Programs during the Opening Season of the Oakland Museum of California are made possible by the Clorox Company, the Oakland Museum Women’s Board, Target, Wells Fargo, and Chevron. Friday programming has moved to the 2nd Friday of the month. OMCA will continue to offer free admission to the public on the first Sunday of each month, beginning in June and made possible by Wells Fargo. New hours are as follows: Monday and Tuesday

About the Oakland Museum of California

On May 1, 2010, the Oakland Museum of California welcomed back the public with a dramatically different presentation of its renowned collections of California art and history. Created in 1969 as a “museum for the people,” OMCA has revived its founding vision by introducing innovative exhibitions and programming, setting a new paradigm for the way a museum engages the public. OMCA’s transformation is enhanced by renovation and expansion of its iconic building. Renovation and reopening of the Natural Sciences Gallery is scheduled for 2012.

OMCA’s groundbreaking exhibits tell the many stories that comprise California with many voices, often drawing on first-person accounts by people who have shaped California’s cultural heritage. Visitors are invited to actively participate in the Museum as they learn about the natural, artistic, and social forces that affect the state and investigate their own role in both its history and its future.

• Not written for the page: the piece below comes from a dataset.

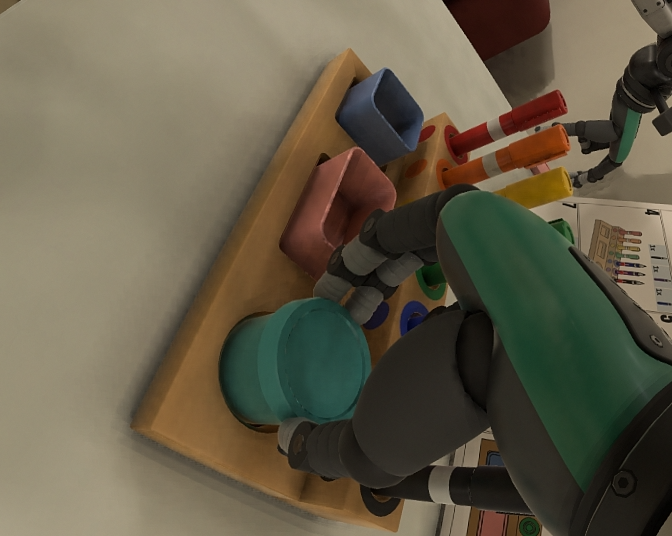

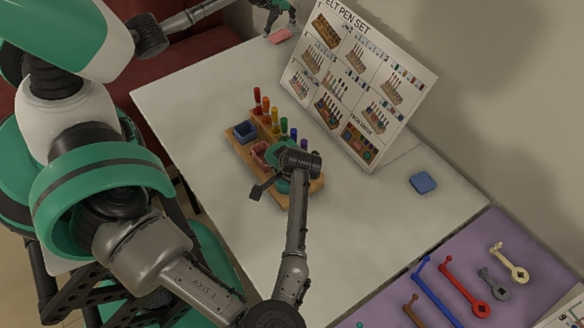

OAKLAND MUSEUM OF CALIFORNIA EXHIBITION SCHEDULE 2010–2011

PIXAR: 25 Years of Animation


(July 31, 2010–January 9, 2011)

PIXAR: 25 Years of Animation
will provide an unprecedented look at the renowned Emeryville-based studio (located just a few miles from OMCA) and showcase the creative work behind its wildly successful computer-animated films. The only American venue since the 2005 MoMA show, the OMCA exhibition will include art from Ratatouille, WALL•E, Up, and Pixar’s latest film, Toy Story 3. Working closely with Pixar Animation Studios, OMCA will host a series of dynamic public programs for audiences of all ages in conjunction with the exhibition.

The Marvelous Museum: A Project by Mark Dion


(September 11, 2010–March 6, 2011)

Mounting a unique expedition through the Museum’s art, history, and natural science collections, conceptual artist Mark Dion will create multiple site-specific installations and interventions throughout the art galleries, drawing upon the overlooked orphans, curiosities, and treasures from the collections. Many of these objects date back to OMCA’s predecessor institutions and, while they often lie outside of OMCA’s California focus, still tell a rich and interesting story of how museum collections are assembled over time. OMCA Senior Curator of Art René de Guzman curates this first major West Coast presentation of Dion’s work, which will be accompanied by a publication by Chronicle Books in partnership with The Believer

VIVO: Dias de los Muertos 2010 (Days of the Dead)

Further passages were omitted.